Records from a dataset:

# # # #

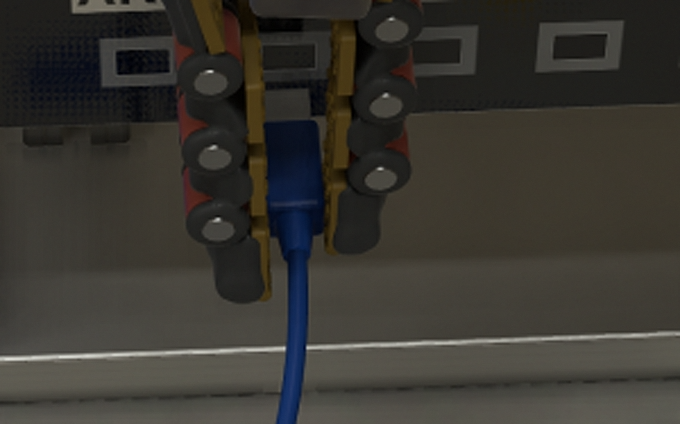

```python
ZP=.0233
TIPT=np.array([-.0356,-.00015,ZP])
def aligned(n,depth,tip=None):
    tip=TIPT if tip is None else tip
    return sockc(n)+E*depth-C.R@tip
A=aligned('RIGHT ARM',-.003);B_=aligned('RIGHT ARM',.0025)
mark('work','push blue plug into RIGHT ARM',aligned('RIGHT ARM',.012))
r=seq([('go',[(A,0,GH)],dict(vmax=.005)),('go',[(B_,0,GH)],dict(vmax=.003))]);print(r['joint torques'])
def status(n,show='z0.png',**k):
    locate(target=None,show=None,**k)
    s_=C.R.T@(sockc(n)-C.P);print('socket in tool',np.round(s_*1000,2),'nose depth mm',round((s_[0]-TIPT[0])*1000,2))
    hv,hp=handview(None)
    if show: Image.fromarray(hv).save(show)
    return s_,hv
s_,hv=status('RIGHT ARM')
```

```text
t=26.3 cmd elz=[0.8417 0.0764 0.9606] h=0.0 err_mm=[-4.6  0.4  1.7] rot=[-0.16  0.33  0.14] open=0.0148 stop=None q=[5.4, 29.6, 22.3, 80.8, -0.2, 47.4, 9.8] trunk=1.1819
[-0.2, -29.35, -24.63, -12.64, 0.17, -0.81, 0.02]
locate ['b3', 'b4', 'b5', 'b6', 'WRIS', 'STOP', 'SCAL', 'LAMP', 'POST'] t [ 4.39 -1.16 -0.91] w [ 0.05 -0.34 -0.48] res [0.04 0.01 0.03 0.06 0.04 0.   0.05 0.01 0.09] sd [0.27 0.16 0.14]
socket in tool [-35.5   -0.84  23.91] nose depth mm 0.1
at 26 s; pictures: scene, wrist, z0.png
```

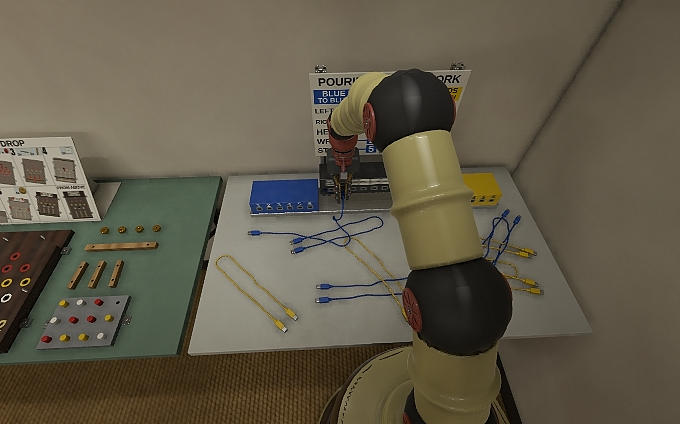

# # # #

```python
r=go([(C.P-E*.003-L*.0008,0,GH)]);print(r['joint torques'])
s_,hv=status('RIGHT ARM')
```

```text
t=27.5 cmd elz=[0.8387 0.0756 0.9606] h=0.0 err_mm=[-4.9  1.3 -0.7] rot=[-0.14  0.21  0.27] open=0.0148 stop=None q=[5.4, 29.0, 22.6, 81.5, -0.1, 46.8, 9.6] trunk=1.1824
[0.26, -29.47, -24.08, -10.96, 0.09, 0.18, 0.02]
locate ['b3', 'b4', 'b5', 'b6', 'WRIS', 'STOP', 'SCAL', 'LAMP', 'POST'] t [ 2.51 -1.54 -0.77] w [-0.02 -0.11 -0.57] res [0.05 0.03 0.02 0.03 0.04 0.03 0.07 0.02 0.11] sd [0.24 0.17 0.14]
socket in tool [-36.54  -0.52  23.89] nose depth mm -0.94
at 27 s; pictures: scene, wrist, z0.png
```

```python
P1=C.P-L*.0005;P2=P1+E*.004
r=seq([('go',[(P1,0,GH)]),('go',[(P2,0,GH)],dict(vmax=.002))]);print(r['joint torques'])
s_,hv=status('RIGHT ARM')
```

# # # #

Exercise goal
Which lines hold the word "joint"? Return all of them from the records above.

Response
r=seq([('go',[(A,0,GH)],dict(vmax=.005)),('go',[(B_,0,GH)],dict(vmax=.003))]);print(r['joint torques'])
r=go([(C.P-E*.003-L*.0008,0,GH)]);print(r['joint torques'])
r=seq([('go',[(P1,0,GH)]),('go',[(P2,0,GH)],dict(vmax=.002))]);print(r['joint torques'])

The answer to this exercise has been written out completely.